In 2023, State Farm announced that the company would no longer sell new home insurance policies in California. They cited “historic increases in construction costs outpacing inflation, rapidly growing catastrophe exposure, and a challenging reinsurance market.” Simply enough, the risk involved in new policies in California was higher than the company chose to accept.

Insurance, at its simplest, is basically paying someone to assume all, or part, of your risk. If the place becomes riskier, the payment becomes higher. If the company really can’t calculate the risks, it may choose not to renew your policy.

I don’t mind being able to cite State Farm – we had insured cars through State Farm for years, but when Sam was rear-ended by a careless semi driver, I learned that a long and profitable past relationship didn’t make up for one expensive crash – even if the guy responsible for the wreck was a refugee immigrant truck driver. Might have been different today – the news tells more about bad truck drivers from other nations now than it did ten years ago. But State Farm’s risk calculations changed. No big thing – there are lots of companies offering car insurance. State Farm hadn’t cancelled us, or non-renewed. They just became a pain to deal with, so we chose to change companies. Thirty plus years of having the same company didn’t mean anything for the next year. I still like the agent who took the time to explain it to me and suggest I find another company when the risk calculations changed.

There are different types of home owner insurance. One friend of mine had problems because of nearby standing water – a visit to the house would have shown that flooding wasn’t possible, but lines on the map convinced some desk denizen that it was a clear and present danger. My house is close to a pond – but setting up the level and taking a couple shots at a survey rod shows that the water will top the road and flow away before it can get to the house. Elevation and gravity make flood insurance unnecessary to me – though the lack of risk would probably keep an insurance company renewing the policy into the next millennium.

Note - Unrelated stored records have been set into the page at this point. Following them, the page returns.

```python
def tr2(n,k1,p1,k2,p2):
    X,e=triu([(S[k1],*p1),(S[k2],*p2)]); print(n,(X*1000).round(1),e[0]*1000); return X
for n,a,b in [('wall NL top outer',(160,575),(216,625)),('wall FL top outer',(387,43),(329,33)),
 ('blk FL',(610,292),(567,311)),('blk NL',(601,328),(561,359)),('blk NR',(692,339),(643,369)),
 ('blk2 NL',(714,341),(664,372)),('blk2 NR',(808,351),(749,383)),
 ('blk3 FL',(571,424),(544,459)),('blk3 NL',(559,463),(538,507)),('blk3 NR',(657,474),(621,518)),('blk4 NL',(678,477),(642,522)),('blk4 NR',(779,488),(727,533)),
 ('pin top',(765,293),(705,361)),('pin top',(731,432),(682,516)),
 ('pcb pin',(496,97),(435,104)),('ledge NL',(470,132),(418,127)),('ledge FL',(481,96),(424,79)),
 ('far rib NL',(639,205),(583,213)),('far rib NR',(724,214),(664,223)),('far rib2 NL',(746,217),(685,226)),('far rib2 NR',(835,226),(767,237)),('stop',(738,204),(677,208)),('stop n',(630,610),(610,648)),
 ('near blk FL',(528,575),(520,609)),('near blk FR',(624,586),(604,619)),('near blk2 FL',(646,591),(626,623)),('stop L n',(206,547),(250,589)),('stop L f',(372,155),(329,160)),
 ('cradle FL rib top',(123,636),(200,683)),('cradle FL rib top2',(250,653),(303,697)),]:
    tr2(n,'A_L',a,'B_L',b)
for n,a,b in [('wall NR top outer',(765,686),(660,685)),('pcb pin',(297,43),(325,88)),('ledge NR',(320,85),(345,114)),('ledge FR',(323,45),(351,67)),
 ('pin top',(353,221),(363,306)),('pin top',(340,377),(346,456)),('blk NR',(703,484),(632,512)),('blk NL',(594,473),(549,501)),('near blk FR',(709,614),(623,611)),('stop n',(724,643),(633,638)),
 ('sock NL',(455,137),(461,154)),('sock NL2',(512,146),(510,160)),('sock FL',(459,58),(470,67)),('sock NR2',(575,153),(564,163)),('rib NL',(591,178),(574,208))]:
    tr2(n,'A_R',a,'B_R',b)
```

Here, the risk is fire. Not so much from aspects of the house as from the fact we live in a forested area. One of the reasons State Farm was cutting back on California – 2big fires aren’t unusual. For me, cleaning up blow down timber is an annual effort in reducing risk – and it is personal. Sweat reduces my risk. That doesn’t mean that an insurance company is going to value my sweat and labor as highly as I do.

Here, we’re part of the 4.4 million homes considered at risk from wildfires. I can’t argue – I just try to keep the woods cleaned up and the old roads in shape to use as fire breaks. It’s going to be a busy summer for an old man.

I studied risk at college – nickel ante dormitory poker games generally paid better than work-study jobs. I failed to research risk adequately, when I wound up in a lowball game – for those who haven’t played lowball, the lowest hand wins the game. I held a 6,4,3,2,1 – and still remember it nearly sixty years later. I was playing with a bunch that didn’t recognize a straight as high, and lost to a 5,4,3,2,1. Wound up spending 2 days on a jackhammer to replenish my stake. I can understand why insurance companies are choosing not to renew policies in areas where wildfire or flooding is a risk. In South Dakota, we had a place that hadn’t been hit by a tornado since homestead days. Five miles away was a spot that had been hit twice in fifteen years. Even with insurance, I wouldn’t have built there. Nice place – but too much risk of it blowing to hell and gone.